It has been a whole CENTURY since I've penned a blog but I'm back! It's 2010, what a majestic number that seems. A 'New Year' frought with all the expectation and hope it always brings. Sometimes it doesn't bring that, sometimes it seems to loom threateningly around the next corner like the Boogyman and you feel only dread and trepidation.
I wonder how yours feels? I always think, well okay, that's that year done, now let's see about this one. Like most things, it will be what we make it. In all honesty over the past month I've felt as though I've completely lost the plot. I was struck down in my high heels by a veritable Ninja Virus that lodged in my sinuses and continues to make camp. You bet I've done any and all good things to fight and kill it, alas and alack, to no avail. Resorting to antibiotics in the fourth week was a tough decision but one that seemed necessary. So pride. I had a conversation with somebody who I hold excrutiatingly dear to my heart today about that very thing. Very tricky is pride. The way I see it there's pride and there's dignity. Dignity I'm a huge fan of, pride......not so much.
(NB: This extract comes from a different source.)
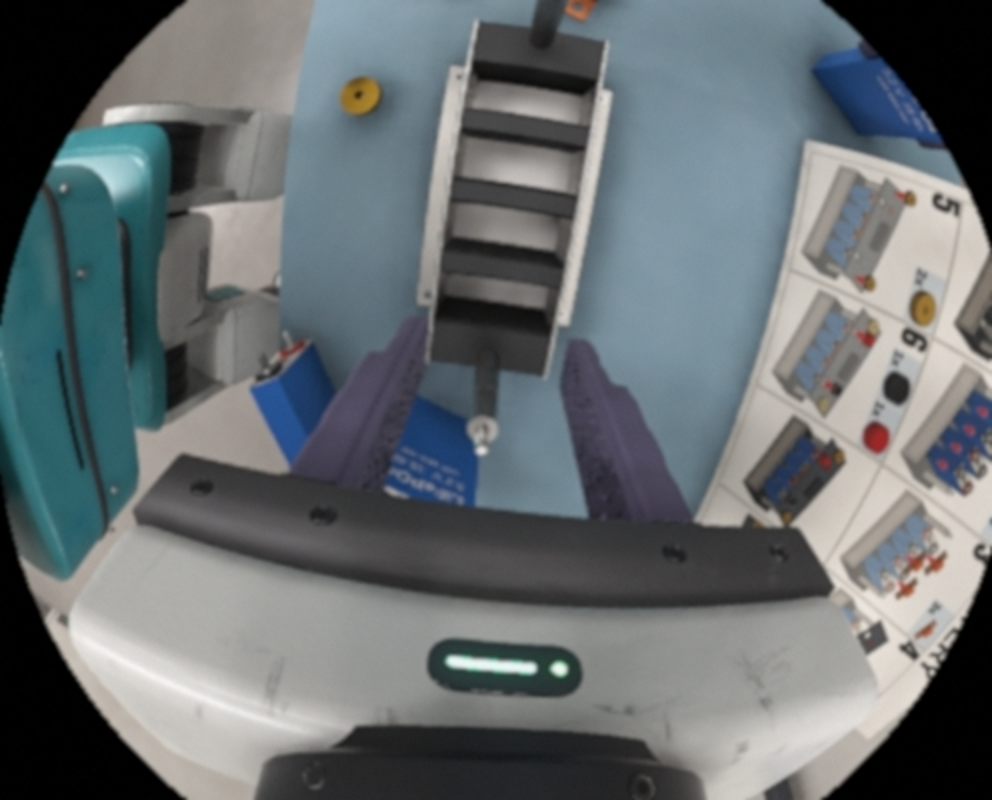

Taking pride in something is one thing, allowing pride to colour your behavior, something I am guilty of on many occasions, frowned upon.
For example, if you're witholding truths about yourself because you're embarassed by them and pride dictates you conceal them, things are most assuredly pear shaped. The truth of the matter is that who you are is the one thing you must have pride in. It doesn't matter about what you have, what you don't, or that you wish your situation were different. The person you are IS the greatness and we must try our damndest to remember that as the reality. Never feel you have to apologize for who you are. Being honest with dignity trumps pride everytime. This beloved person I spoke to is a truly great woman. She has struggled and faced many, many hurdles as have all of us. She presses on. She's hard on herself, not really seeing all her wonderful triumphs at times. There are small ones and big ones but they are many. Worrying about how someone else may see her because of things that are not to her liking saddens me. To me she is magnificent. To an unknowing world she is magnificent. That is the dignified truth.